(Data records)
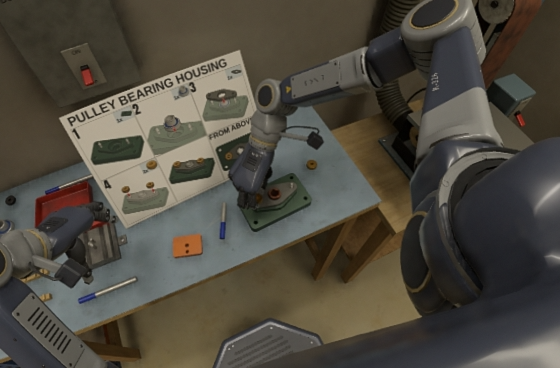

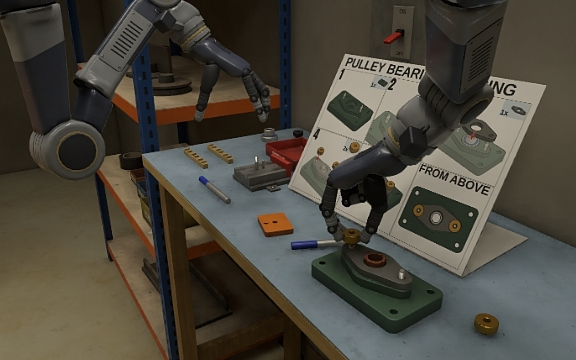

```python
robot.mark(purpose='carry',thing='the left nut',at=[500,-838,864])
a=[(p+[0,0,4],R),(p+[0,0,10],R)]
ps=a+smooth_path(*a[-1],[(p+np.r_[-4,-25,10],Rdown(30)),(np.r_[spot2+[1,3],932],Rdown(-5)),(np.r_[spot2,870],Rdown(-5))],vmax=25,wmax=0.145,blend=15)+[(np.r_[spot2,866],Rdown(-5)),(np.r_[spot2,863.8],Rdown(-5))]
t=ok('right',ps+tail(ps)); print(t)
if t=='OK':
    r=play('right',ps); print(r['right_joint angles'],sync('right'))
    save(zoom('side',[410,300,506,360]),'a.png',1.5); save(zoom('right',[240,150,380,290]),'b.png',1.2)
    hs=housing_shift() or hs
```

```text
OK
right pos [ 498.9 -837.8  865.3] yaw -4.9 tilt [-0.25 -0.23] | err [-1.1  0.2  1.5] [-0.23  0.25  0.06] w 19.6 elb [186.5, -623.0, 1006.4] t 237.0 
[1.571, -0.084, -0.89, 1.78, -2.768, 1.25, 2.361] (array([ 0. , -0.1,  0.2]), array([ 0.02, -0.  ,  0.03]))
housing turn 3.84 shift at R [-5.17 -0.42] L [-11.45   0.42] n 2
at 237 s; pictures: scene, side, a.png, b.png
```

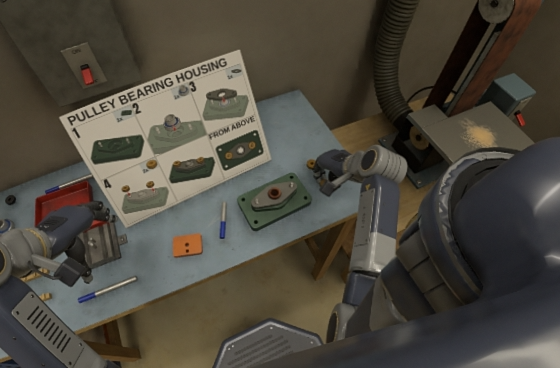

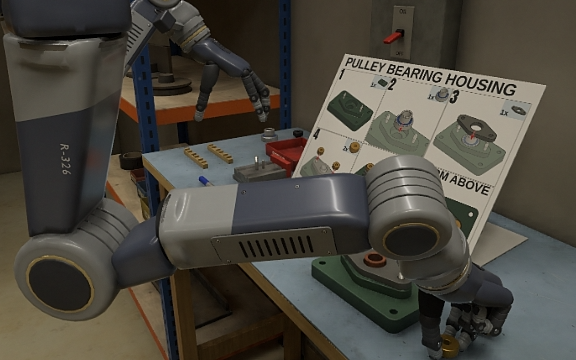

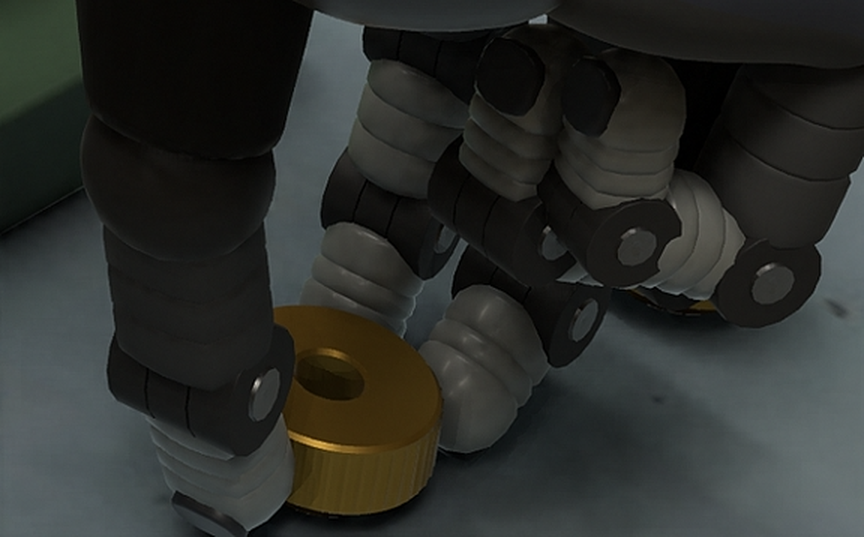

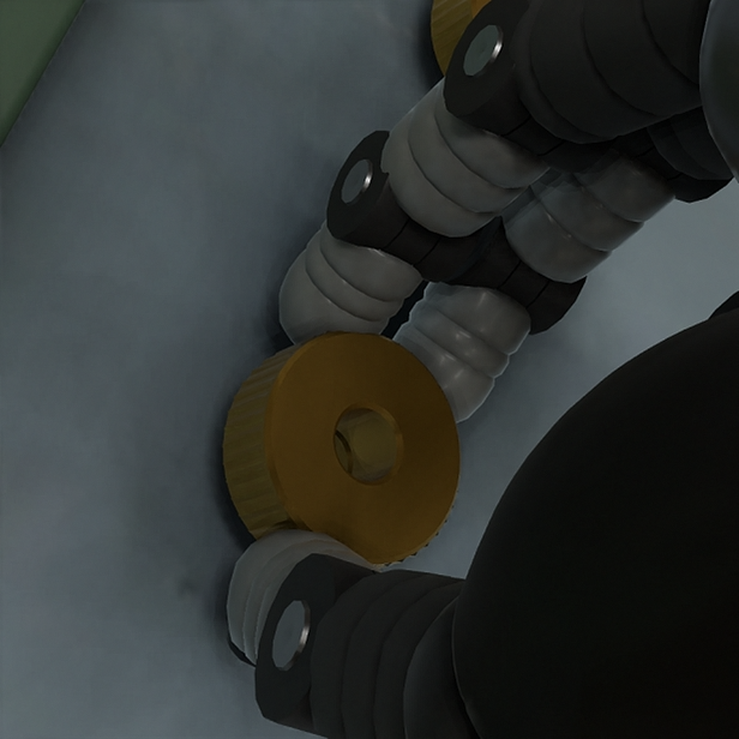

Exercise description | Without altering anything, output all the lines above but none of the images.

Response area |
```python
robot.mark(purpose='carry',thing='the left nut',at=[500,-838,864])
a=[(p+[0,0,4],R),(p+[0,0,10],R)]
ps=a+smooth_path(*a[-1],[(p+np.r_[-4,-25,10],Rdown(30)),(np.r_[spot2+[1,3],932],Rdown(-5)),(np.r_[spot2,870],Rdown(-5))],vmax=25,wmax=0.145,blend=15)+[(np.r_[spot2,866],Rdown(-5)),(np.r_[spot2,863.8],Rdown(-5))]
t=ok('right',ps+tail(ps)); print(t)
if t=='OK':
    r=play('right',ps); print(r['right_joint angles'],sync('right'))
    save(zoom('side',[410,300,506,360]),'a.png',1.5); save(zoom('right',[240,150,380,290]),'b.png',1.2)
    hs=housing_shift() or hs
```

```text
OK
right pos [ 498.9 -837.8  865.3] yaw -4.9 tilt [-0.25 -0.23] | err [-1.1  0.2  1.5] [-0.23  0.25  0.06] w 19.6 elb [186.5, -623.0, 1006.4] t 237.0 
[1.571, -0.084, -0.89, 1.78, -2.768, 1.25, 2.361] (array([ 0. , -0.1,  0.2]), array([ 0.02, -0.  ,  0.03]))
housing turn 3.84 shift at R [-5.17 -0.42] L [-11.45   0.42] n 2
at 237 s; pictures: scene, side, a.png, b.png
```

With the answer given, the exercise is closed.